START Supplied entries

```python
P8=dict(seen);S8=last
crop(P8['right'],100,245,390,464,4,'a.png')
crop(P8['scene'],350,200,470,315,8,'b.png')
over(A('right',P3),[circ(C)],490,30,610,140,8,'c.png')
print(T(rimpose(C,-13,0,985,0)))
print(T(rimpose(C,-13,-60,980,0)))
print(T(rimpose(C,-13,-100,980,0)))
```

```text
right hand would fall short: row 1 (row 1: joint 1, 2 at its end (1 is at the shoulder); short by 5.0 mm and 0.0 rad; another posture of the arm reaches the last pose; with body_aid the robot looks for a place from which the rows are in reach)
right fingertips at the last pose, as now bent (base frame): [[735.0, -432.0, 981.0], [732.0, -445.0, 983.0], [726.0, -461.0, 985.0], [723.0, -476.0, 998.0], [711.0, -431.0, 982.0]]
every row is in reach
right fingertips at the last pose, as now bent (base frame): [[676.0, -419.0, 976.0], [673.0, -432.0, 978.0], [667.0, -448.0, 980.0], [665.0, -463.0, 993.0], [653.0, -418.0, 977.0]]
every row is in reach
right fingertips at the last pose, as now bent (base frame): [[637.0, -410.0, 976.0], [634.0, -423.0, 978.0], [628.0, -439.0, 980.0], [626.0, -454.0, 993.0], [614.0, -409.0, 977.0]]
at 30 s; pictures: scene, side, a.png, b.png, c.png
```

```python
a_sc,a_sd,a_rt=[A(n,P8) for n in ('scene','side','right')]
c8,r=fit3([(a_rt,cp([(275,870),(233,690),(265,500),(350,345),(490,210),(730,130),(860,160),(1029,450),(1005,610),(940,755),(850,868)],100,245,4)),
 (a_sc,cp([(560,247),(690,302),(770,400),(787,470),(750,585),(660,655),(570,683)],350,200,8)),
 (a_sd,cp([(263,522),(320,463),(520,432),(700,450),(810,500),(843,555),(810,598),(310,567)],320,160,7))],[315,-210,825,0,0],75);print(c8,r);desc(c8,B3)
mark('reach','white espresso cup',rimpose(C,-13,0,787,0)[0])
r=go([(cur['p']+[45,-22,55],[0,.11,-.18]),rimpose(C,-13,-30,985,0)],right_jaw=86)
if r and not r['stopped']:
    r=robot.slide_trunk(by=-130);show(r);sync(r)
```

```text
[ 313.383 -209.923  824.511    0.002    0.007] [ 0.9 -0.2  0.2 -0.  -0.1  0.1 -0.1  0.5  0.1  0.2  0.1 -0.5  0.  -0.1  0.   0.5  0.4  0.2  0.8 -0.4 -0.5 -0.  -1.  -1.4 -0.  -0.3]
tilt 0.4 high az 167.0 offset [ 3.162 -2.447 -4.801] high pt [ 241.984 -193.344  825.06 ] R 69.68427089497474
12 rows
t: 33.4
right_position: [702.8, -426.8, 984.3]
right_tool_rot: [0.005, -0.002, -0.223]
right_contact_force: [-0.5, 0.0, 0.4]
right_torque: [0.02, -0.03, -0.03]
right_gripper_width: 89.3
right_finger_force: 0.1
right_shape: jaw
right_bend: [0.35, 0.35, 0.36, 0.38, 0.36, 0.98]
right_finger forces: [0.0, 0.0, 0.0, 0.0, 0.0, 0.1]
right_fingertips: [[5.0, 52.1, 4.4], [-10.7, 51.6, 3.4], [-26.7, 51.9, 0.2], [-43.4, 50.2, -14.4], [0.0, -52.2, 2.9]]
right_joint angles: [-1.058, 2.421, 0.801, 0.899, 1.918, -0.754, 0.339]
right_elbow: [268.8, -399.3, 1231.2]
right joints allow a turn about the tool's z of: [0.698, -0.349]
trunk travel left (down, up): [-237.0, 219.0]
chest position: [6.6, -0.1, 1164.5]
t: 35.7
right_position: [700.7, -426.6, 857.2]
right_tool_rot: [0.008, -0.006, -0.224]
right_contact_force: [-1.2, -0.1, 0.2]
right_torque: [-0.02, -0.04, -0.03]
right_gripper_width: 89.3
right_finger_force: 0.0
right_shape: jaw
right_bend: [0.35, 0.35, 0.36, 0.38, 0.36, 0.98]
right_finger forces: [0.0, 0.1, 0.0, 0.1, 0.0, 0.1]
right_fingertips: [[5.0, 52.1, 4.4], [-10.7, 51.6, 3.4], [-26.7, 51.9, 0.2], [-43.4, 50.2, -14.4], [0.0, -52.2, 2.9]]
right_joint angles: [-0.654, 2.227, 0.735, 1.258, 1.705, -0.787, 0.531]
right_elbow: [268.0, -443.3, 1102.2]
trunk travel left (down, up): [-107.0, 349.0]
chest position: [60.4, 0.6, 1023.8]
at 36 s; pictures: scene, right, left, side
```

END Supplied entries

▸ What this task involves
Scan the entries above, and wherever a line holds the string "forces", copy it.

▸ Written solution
right_finger forces: [0.0, 0.0, 0.0, 0.0, 0.0, 0.1]
right_finger forces: [0.0, 0.1, 0.0, 0.1, 0.0, 0.1]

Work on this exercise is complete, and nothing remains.